Note: This list is subject to change.

Linked Data Traversal

With linked data, a client walks URLs to gather the information it needs. To satisfy this level of FMQL, an endpoint must provide such access to all data and schema information in a FileMan instance.

It must support the following operations, four for FileMan data and three for its schema.

FileMan data access …

Describe
Return a chunk of information about an entity – its literal values and blank nodes, the references it has to other entities.
SelectAllOfType
Return a list of the nodes of a particular type
SelectAllReferrers
Return the list of nodes that refer to a particular node
SelectReferrersOfType
Return the list of nodes of a type that refer to a particular node

FileMan schema access …

DescribeType
Return a chunk of information about a (file) type – its fields and their types, its description, name and numeric identifier
SelectAllTypes
Return a list of all (file) types supported in a system
SelectAllReferrersToType
Return the list of (file) types whose instances may refer to the instances of a type

FileMan data types must be represented as follows

IEN (internal entry number)
uri (form [institution url]/[FILE #]-[Entry #])
DATE/TIME (1)
xsd:datetime
NUMERIC (2)
xsd:int
SET (3)
xsd:string
FREE TEXT (4)
xsd:string
WORD-PROCESSING (5)
typed literal (xml)
COMPUTED (6)
TBD
POINTER (7)
uri (same format as IEN)
VARIABLE-POINTER (8)
uri (same format as IEN)
SUBFILE (9)
blank node (subordinate data) or node

FMQL Reference Implementation

The FMQL Reference Implementation is the open source code and configuration needed for an FMQL endpoint. Its goal is correct behavior and proving the usefulness of the different levels of FMQL for VistA application development.

It uses

  1. Resource RPC: the MUMPS-side of Medsphere’s OVID, this RPC provides remote access to FileMan’s Database APIs.
  2. Apache and its wsgi module for Python endpoints.

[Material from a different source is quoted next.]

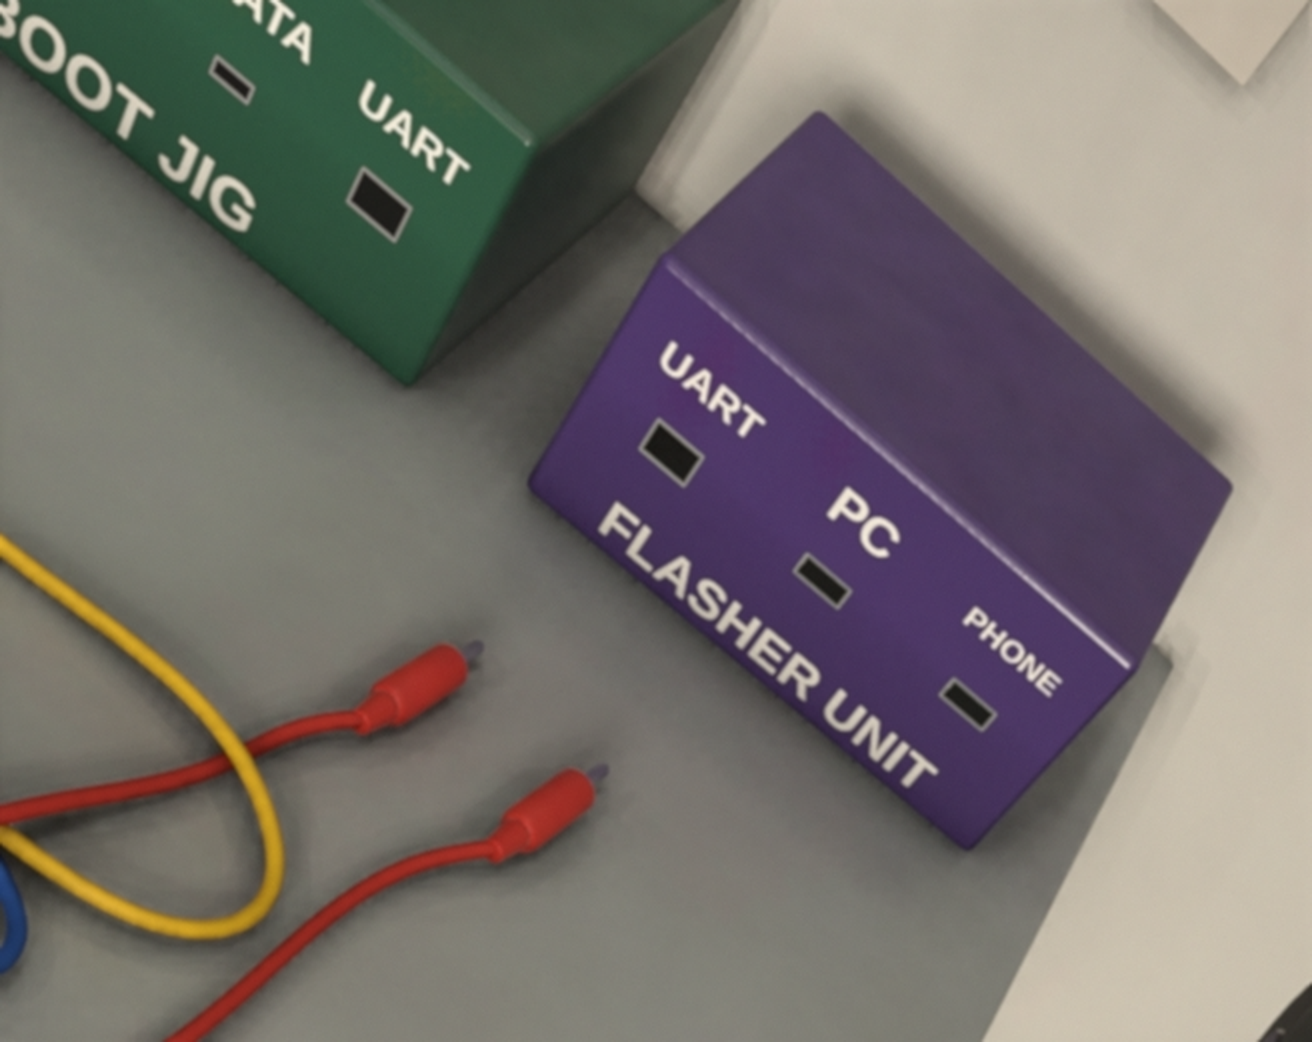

Each level of FMQL conformance will bring a new release. For example, the Reliable Linked Data (RLD) release – will implement Linked Data Delivery support.

Appendix – (FileMan) Resource RPC

Relevant Code: PROCESS^MSCFM, RUN^MSCFMFND, CNSTRCT^MSCFMQRY, NEXTPROP^MSCRES

In granularity, the protocol mirrors the main functions of the Database API. MSCFM (Entry Point) leads to handlers for GETS, LIST etc.

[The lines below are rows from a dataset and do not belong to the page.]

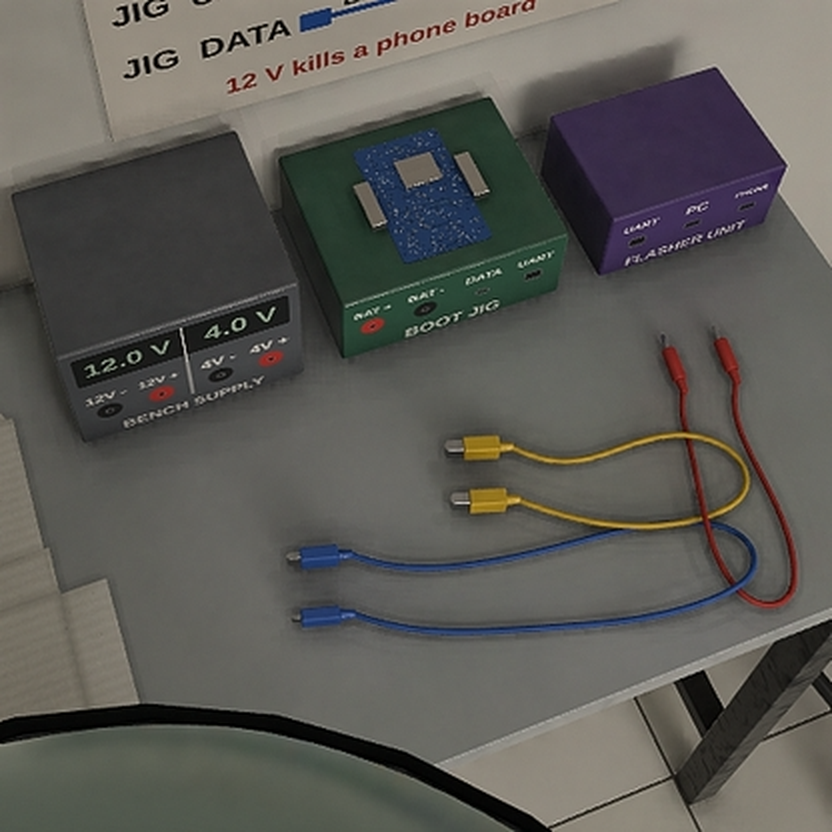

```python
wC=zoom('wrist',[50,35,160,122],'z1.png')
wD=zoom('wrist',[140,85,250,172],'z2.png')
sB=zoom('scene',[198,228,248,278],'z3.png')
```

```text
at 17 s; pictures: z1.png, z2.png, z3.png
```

Each handler invokes Database API calls such as 

D FIND^DIC(THIS("FILE"),THIS("IENS"),THIS("FIELDS"),THIS("FLAGS"),THIS("IDXVALUE"),
THIS("NUMBER"),THIS("IDXNAME"),THIS("SCREEN"),,"TARGET")

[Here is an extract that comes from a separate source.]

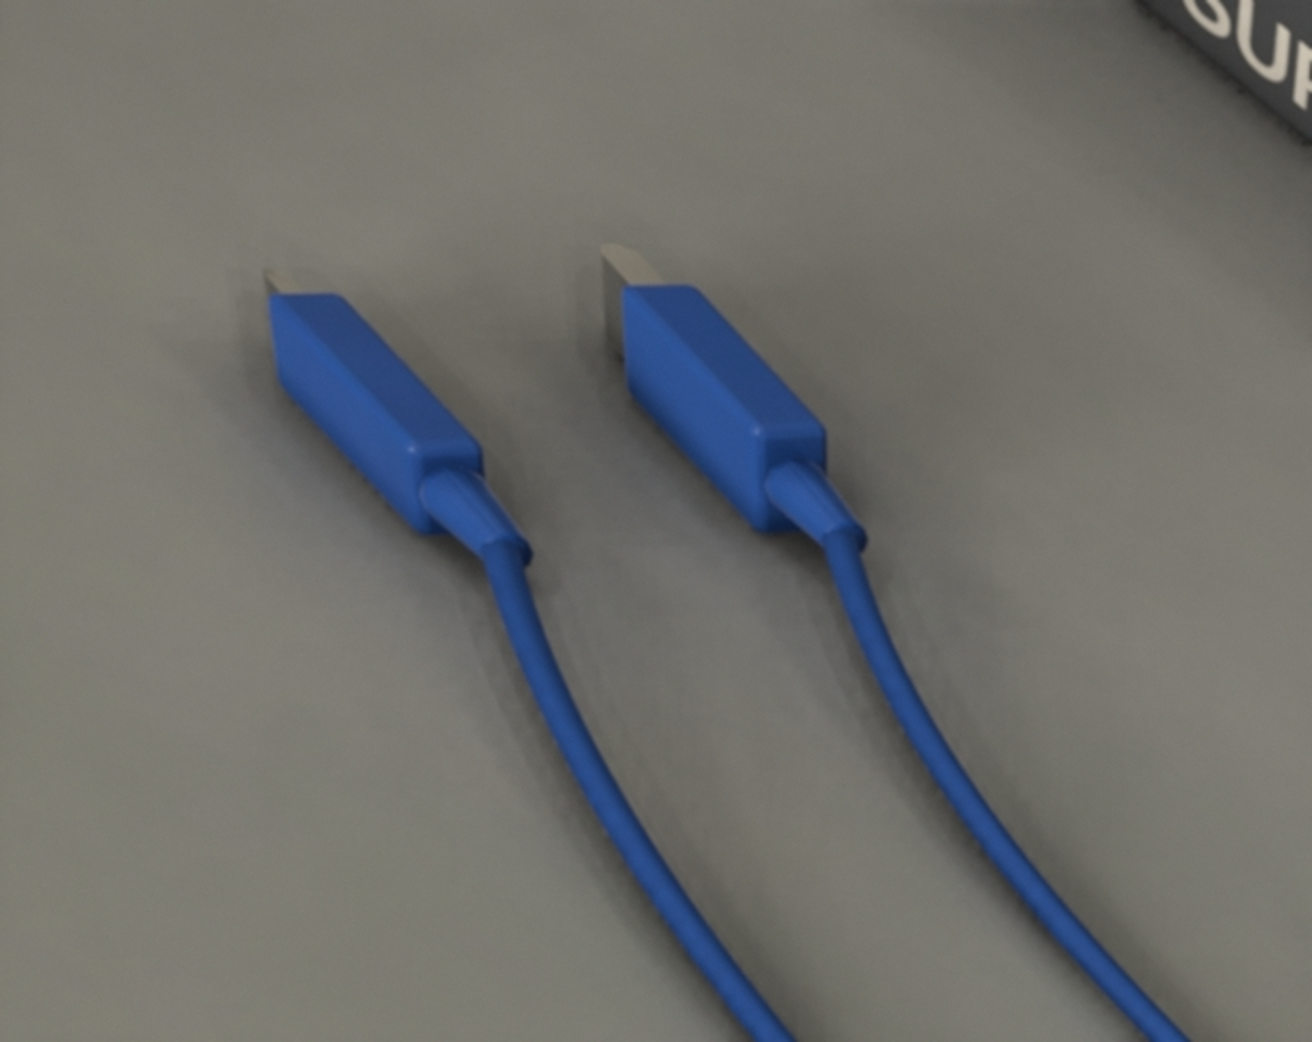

In format, the RPC protocol is length-prefixed, name-value pairs, some are meta (operation type), some carry query values (See: NEXTPROP^MSCRES)

Appendix – SPARQL JSON Responses

SPARQL JSON has a header and results section. This is similar to the structure of the MUMPS arrays returned by the DataBase Server API …

Let’s query for patients and their doctors …

SELECT ?name ?doctor ?doctorName
WHERE {?r :name ?name ; :attending_physician ?doctor . ?doctor :name ?doctorName}

leads to this response …

{
  "head": { "vars": [ "name" , "doctor", "doctorName" ]
  } ,
  "results": {
    "bindings": [
      {
        "name": { "type": "literal" , "value": "Joe Blogs" },
        "doctor": { "type": "uri", "value": "..." },
        "doctorName": { "type": literal", "value": "Fred Smith" }
      } ,
      ....
    ]
  }
}

Key points about this JSON …

  • “head” contains a list of every variable in the response. Not every one need be set in every binding. Think of a table where some row cells are empty but the header’s cells each have labels.
  • there is at least one “binding” for every patient. A patient has as many bindings as she has doctor’s.
  • in FileMan terms both the internal and external form of “doctor” are in the response. In this case, “doctor” is included in the response – the querier must want the doctor’s id for another query.
  • every variable assertion is typed for ease of processing. Beyond the basic literal, you can have typed-literal’s which include XMLLiteral. It could hold FileMan’s Word Processing fields.